El derecho precede al hecho, y lo endereza; reza la máxima socialista. El hombre, suspendido de la necesidad, ya no tiene que trabajar para comer; hace del derecho su necesidad

Pongamos el concepto sobre la mesa de operaciones y extraigamos, apoyados por la razón, aquellos atributos que lo ligan a su divina condición. Observaremos, por un lado, que lo incondicional tiene su canto de fe en lo universal pues en ella no se observan límites a su influencia. Lo incondicional apela a una misma causa para cada cosa. Bajémoslo, por un momento, del mundo ideal ¿qué cosa queda de lo universal sino la idea de la igualdad civil con la que todos nos hacemos semejantes (ante los ojos de Dios)? A fin de cuentas, el aprecio del hombre por la igualdad, aquello por lo que les es querida, enlaza con la impresión de que debe durar para siempre. Su permanencia en los corazones se acrecienta a la vez que la incertidumbre se desata en sus vidas (el capitalismo que vive de la libertad alimenta el deseo de igualdad entre los hombres). Ese gusto por lo inalterable domina su ánimo y le recuerda la añorada serenidad con la que son regidos los cielos.
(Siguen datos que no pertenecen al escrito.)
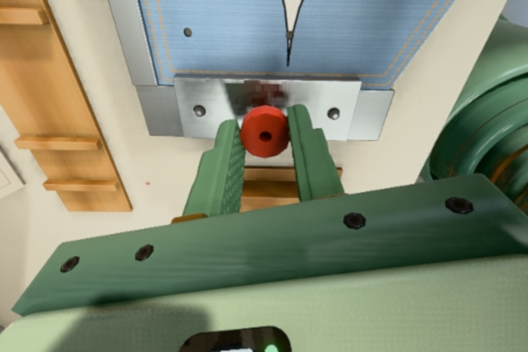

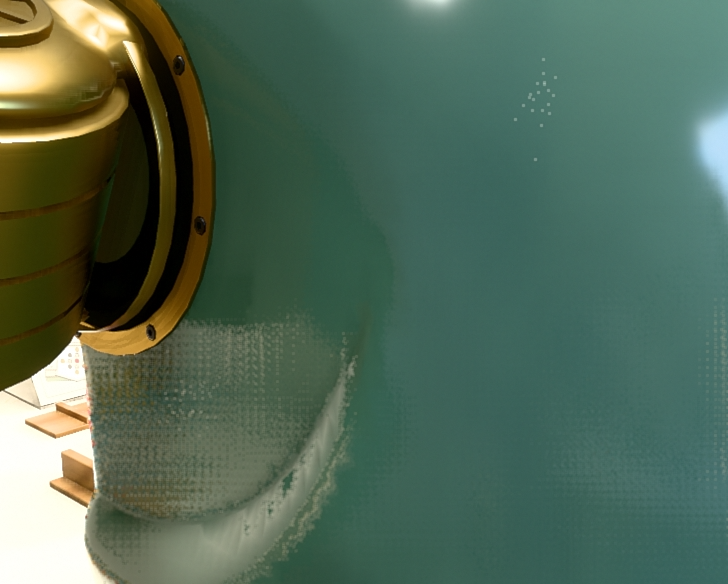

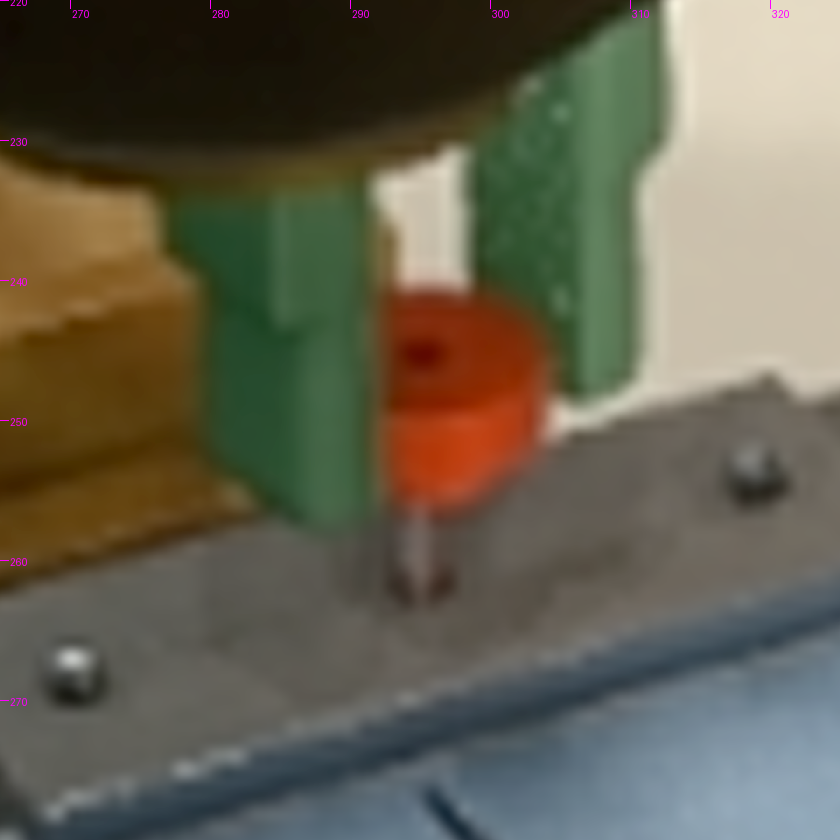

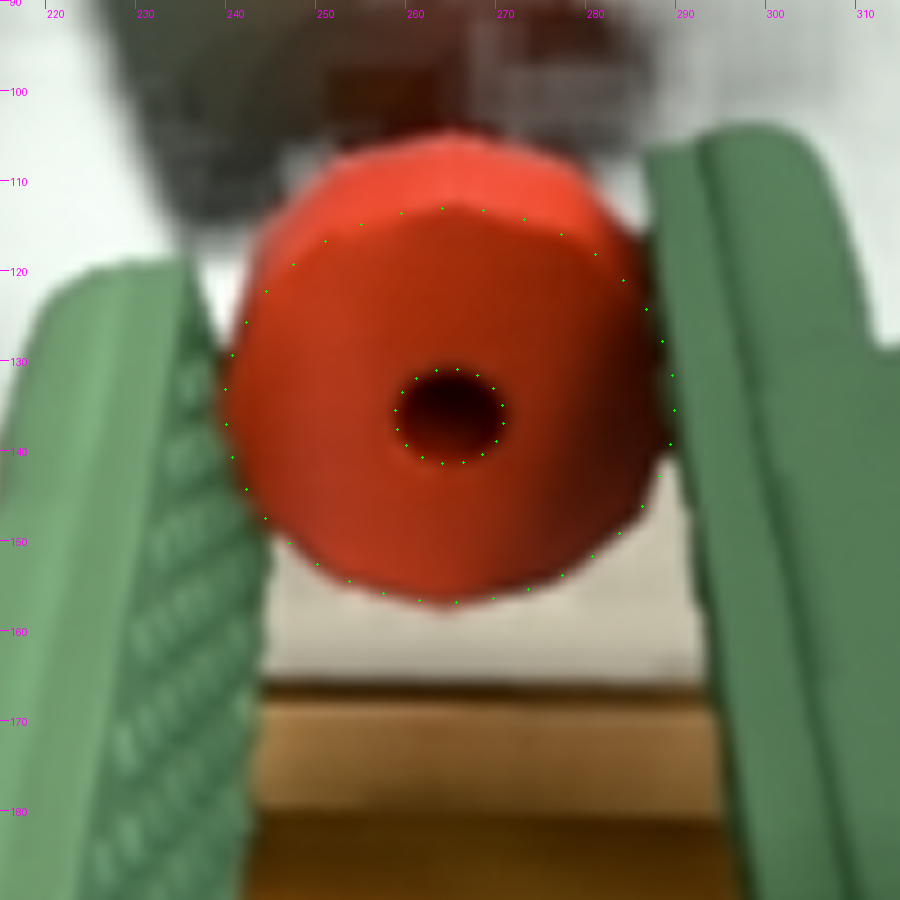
En un segundo momento lo incondicional despunta en una ausencia total de discriminación. Si todo es igual a todo nada puede verse aupado frente a nada. La igualdad radical que reina en el Edén, donde ni tan siquiera la vergüenza se atreve a transgredir, aterriza en el reino de los humanos a través de lo gratuito. Lo gratuito logra quebrantar las leyes del intercambio (necesidad mutua) para imponer la lógica de la donación de la que el mismo Dios se sirvió para dar origen a todas las cosas. Y entonces, descendiendo hasta el mundo de lo político se hace viva en la forma de derecho social. El derecho precede al hecho, y lo endereza; reza la máxima socialista. El hombre, suspendido de la necesidad, ya no tiene que trabajar para comer; hace del derecho su necesidad. Asistido frente a la penuria impone ingenuamente sobre ella la condición que le otorga el régimen de derechos. Igualdad y derechos sociales dan cierre a la incondicionalidad donde nuestro amigo socialista ha hecho encajar en la tierra el deseo más divino.
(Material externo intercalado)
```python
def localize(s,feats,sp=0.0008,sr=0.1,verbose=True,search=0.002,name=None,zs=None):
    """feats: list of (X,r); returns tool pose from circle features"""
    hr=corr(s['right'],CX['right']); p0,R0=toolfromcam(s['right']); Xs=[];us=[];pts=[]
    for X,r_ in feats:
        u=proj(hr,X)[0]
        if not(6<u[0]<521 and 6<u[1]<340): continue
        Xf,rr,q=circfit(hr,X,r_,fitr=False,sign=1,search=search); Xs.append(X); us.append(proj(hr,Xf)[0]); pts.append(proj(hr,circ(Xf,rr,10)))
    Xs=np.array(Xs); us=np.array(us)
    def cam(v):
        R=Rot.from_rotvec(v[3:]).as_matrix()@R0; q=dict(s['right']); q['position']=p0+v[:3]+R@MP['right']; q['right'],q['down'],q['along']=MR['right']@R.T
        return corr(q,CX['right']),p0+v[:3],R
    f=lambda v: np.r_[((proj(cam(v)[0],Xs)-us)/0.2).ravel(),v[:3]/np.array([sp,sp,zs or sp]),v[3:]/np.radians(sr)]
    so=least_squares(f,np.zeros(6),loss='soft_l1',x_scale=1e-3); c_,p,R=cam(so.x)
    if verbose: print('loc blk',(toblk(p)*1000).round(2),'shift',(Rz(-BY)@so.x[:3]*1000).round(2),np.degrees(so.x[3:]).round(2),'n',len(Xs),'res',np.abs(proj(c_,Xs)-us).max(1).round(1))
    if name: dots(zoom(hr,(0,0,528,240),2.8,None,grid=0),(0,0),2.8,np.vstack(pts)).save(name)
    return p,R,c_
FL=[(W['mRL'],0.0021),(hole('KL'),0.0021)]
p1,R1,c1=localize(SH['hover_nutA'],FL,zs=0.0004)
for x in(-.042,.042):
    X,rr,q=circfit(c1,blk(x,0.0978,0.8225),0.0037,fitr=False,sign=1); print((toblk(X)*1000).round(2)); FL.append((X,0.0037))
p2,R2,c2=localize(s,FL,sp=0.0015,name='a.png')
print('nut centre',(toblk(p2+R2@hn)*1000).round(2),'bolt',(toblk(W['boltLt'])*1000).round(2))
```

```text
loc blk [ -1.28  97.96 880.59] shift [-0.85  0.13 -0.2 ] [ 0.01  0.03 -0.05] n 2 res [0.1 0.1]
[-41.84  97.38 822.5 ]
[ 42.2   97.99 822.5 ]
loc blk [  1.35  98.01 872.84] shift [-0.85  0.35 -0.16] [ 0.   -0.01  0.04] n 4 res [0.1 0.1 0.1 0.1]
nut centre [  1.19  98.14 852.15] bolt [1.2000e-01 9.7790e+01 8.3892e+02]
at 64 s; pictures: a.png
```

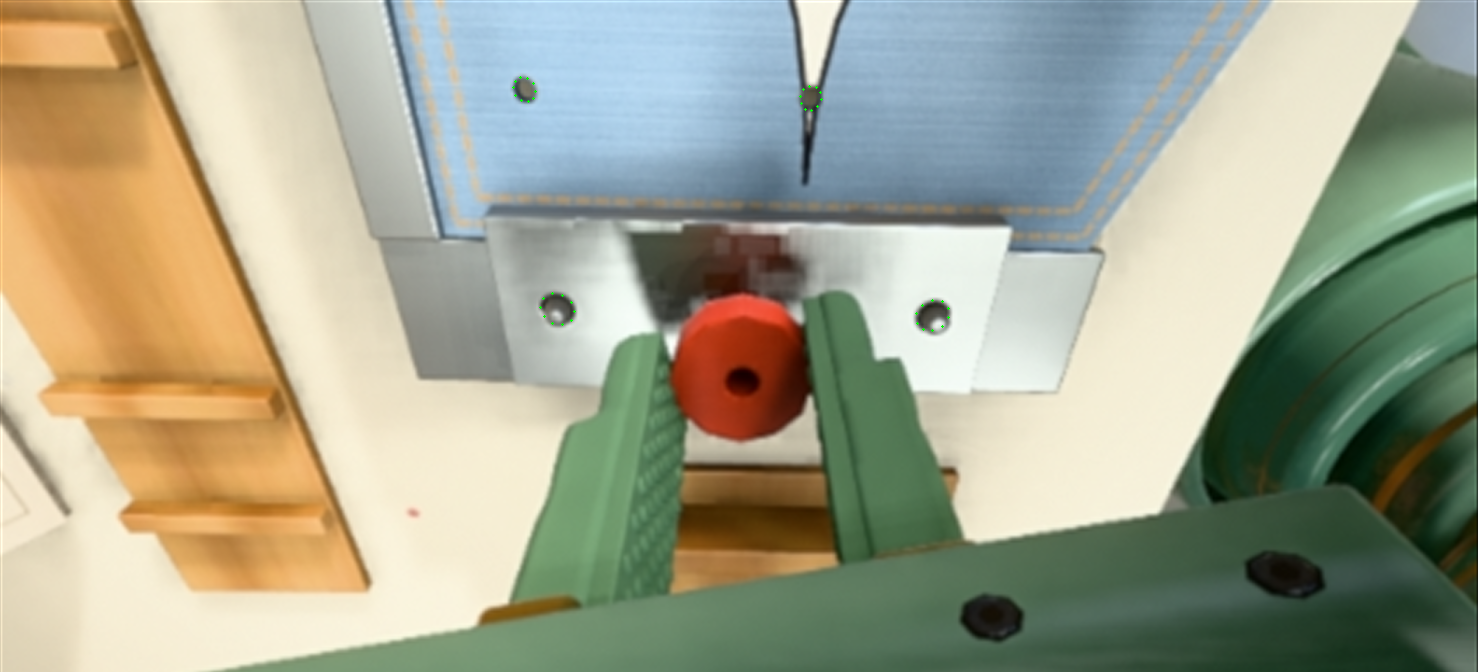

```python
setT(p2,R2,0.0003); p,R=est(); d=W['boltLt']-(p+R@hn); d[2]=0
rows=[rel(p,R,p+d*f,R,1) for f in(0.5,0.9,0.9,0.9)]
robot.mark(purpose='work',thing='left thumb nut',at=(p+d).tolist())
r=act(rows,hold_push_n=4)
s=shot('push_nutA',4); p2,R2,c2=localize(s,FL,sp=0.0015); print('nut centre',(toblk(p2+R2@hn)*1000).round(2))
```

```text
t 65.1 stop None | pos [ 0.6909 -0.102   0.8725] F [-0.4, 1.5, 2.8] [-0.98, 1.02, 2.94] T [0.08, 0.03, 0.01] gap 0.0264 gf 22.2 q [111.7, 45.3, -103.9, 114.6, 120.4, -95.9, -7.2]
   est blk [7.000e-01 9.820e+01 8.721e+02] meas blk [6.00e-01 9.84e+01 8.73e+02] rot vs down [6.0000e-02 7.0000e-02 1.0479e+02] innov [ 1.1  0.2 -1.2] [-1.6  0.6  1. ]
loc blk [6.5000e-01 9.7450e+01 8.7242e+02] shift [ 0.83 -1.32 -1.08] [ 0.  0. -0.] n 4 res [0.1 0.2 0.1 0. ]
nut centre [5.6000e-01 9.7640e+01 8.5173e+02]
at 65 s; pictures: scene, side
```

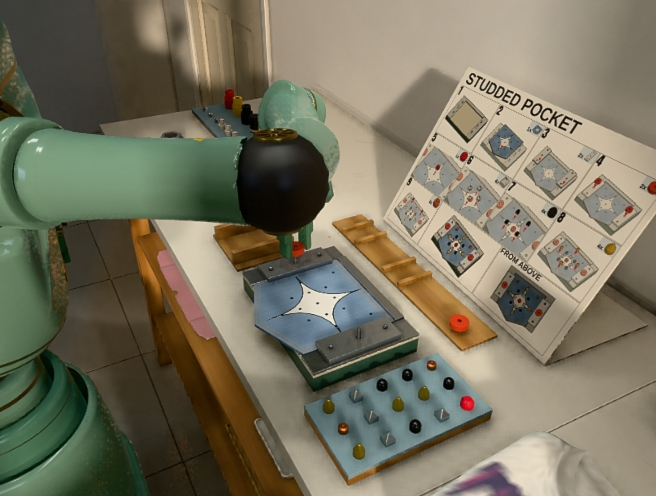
Sin embargo, la historia nos demuestra que atrapar para nosotros aquellas leyes reservadas a los dioses solo confirma un infierno en la tierra. Lo universal termina quebrado en “mi universal” y los todos se consumen en los míos. Ya nos decía el bueno de Adam Smith que la pérdida del más insignificantes de nuestros dedos desvelaría nuestro sueño y quebrantaría nuestro ánimo; cosa improbable si la tragedia hallara su desgracia en una hambruna en la China, por ejemplo. Nuestra afección por las cosas humanas se ve aprisionada ante la facultad para sentirnos reconocidos en el dolor de los demás. Anhelar lo contrario no cambia los efectos de nuestra actuación e insistir contra esta sana regla por medio de tales pequeñeces, es estar loco con cordura como diría Terencio. En el hombre, la corrupción (moral) enseña a las buenas intenciones el arte de satisfacerse. Y así lo que apostaba ser un refinamiento de las costumbres donde ninguna cabeza despuntara sobre la otra, termina siendo un hermoso chalé de un convencido comunista español.
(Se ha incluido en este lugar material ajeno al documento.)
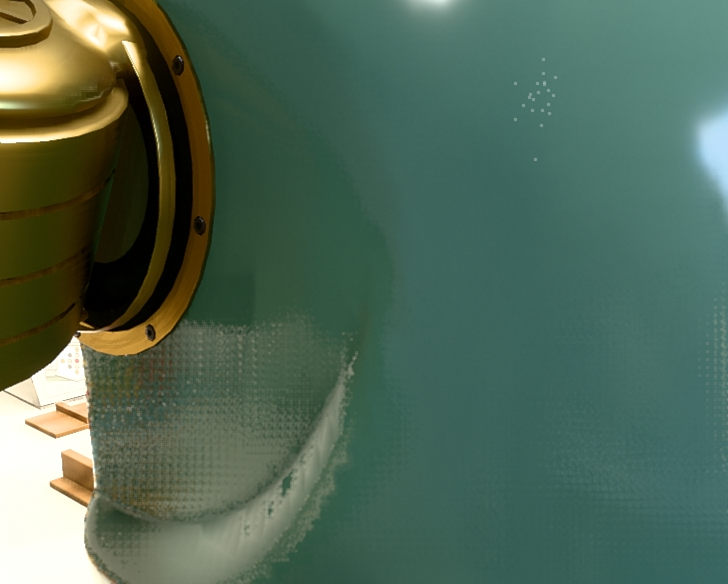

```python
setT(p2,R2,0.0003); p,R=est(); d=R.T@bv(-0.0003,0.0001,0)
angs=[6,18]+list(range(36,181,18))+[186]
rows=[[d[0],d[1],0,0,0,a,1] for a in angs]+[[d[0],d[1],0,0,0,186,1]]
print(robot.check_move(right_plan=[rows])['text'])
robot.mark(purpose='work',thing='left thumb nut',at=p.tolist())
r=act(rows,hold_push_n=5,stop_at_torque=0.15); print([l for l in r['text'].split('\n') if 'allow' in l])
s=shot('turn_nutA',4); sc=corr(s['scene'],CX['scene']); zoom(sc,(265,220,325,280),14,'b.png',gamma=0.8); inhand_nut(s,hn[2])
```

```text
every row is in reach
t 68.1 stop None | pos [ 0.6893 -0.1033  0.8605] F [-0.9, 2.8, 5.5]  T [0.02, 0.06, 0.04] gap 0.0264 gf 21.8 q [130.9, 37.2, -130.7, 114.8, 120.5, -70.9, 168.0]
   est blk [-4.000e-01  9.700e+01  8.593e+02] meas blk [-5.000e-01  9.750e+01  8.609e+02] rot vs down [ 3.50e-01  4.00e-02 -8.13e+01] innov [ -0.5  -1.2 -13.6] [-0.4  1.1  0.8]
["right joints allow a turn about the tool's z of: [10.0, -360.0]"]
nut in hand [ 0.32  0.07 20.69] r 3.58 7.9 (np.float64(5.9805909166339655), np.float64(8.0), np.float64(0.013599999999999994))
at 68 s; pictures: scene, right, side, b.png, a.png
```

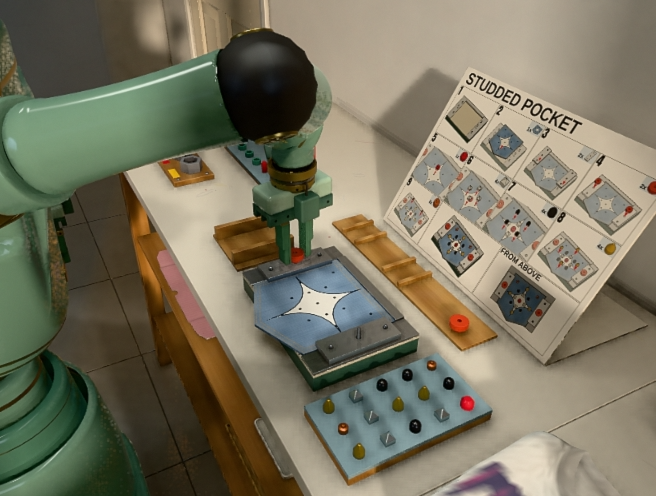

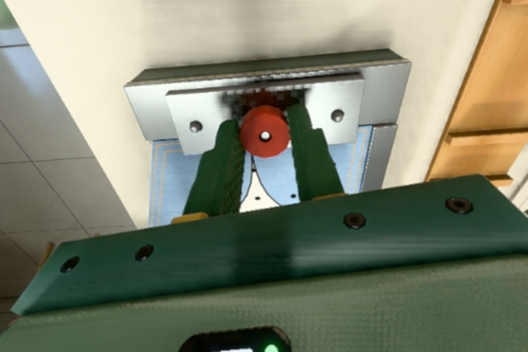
Por otro lado, advertimos que lo gratuito que es norma en el cielo, es el precio más alto en la tierra. El hombre no puede deshacerse de la influencia que ejerce la donación sobre su voluntad pues nada en ella restituye el libre compromiso entre las partes. Liberado del precio, nuestro amigo socialista se condena a un agresivo mercadeo de voluntades. Una donación solo se devuelve con otra donación. A él queda fijada (en deuda) la independencia del contrayente, de la que nunca más se verá restituida. Queriendo nuestro amigo emancipar al hombre de las leyes económicas solo consigue, por obra de un desconocimiento desmedido de la naturaleza humana, someterlo a las leyes de la servidumbre ¡Fue la moneda la que nos liberó del garrote y no al revés! Y así, tentado por hacer del corazón fuente de raciocinio acerca mucho más que aleja los vicios de los que ansía por verse aliviado. Su resentimiento obra en favorecer por medio de un velado desprecio a su persona aquello mismo que en él sirve al desprecio.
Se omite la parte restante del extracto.